彼は既に、イルマを自身のもとで働かせることを決めていたから、こうやって連れ出してきたのだ。それなのに、実は家族がいて、家に返してくれなどと少女に泣きつかれてしまっては、さすがに後味が悪い。彼女の境遇そのものには、同情していたのだが。
「いえっ、そんなことありません!孤児院では、寮母さんや司祭様はとっても優しかったんですよっ!イルマは楽しかったんです。“星道の書”のお勉強は、ちょっぴり苦手でしたが・・・でも、菜園でのカブ掘りと、キャベツにくっつく芋虫さんを捕まえるのは、イルマがいっちばん上手だったんですから!」
イルマは得意気に腰に手をあて、ふんっと胸を張っている。どうやら、ゲオルクに誉めてもらいたいらしい。
そうかそうか、カブ掘りと虫とりは得意で、勉強は苦手なのか・・・。イルマの得意分野と苦手分野に、一抹の不安を覚えたゲオルクだったが、少女の誉めてほしいオーラに勘づくと、一応、頭をなでてやった。

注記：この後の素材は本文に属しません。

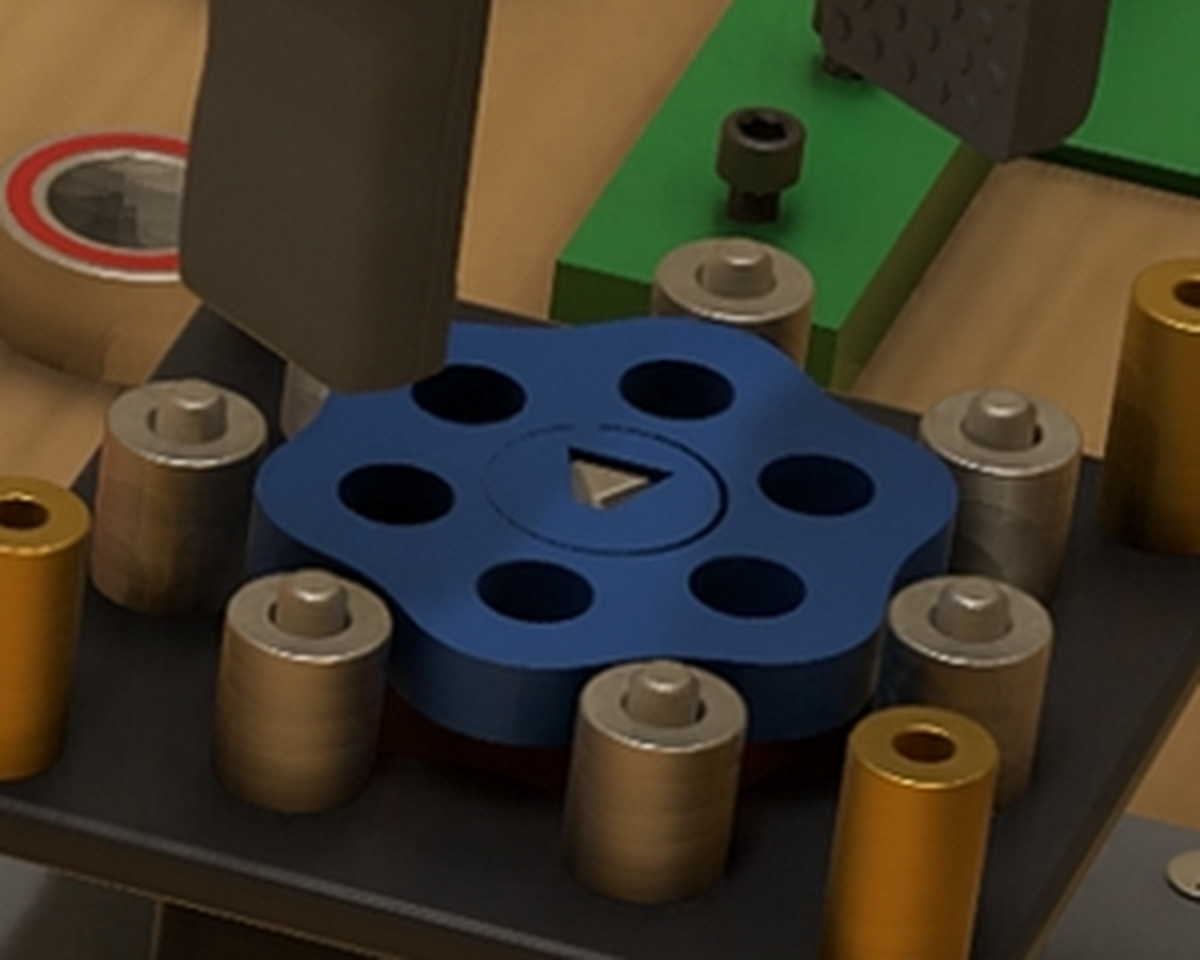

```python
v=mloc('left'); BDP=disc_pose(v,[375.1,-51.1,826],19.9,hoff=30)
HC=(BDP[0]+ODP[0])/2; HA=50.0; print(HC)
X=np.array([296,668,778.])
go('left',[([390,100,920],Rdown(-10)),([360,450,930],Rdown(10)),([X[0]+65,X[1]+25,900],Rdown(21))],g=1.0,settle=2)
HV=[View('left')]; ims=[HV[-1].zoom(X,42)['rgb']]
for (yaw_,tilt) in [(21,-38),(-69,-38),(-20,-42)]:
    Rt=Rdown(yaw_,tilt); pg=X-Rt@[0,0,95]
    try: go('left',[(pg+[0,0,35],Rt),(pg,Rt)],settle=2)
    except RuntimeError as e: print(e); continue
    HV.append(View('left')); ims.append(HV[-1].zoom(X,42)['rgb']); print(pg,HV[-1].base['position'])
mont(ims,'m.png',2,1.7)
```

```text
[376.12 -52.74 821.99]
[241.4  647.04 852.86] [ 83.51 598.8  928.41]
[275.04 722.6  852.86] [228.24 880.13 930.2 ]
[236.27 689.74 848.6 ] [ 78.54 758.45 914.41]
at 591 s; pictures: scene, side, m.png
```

イルマは、すっかり大好きになったゲオルクに、誉められ(たと思い)、大層ご満悦である。
ふわんと笑顔になると、ぴったりとゲオルクにくっついた。
(えへへへ、陛下とたくさんおしゃべりできて、楽しいなあ。ずっと、馬車に乗っていられたらいいのになあ。)
少女は、そんなことを考えながら、ゲオルクのぬくもりを感じていた。
二人をのせる馬車が、目的地・ウォルモント城につくまで、あと少しーー。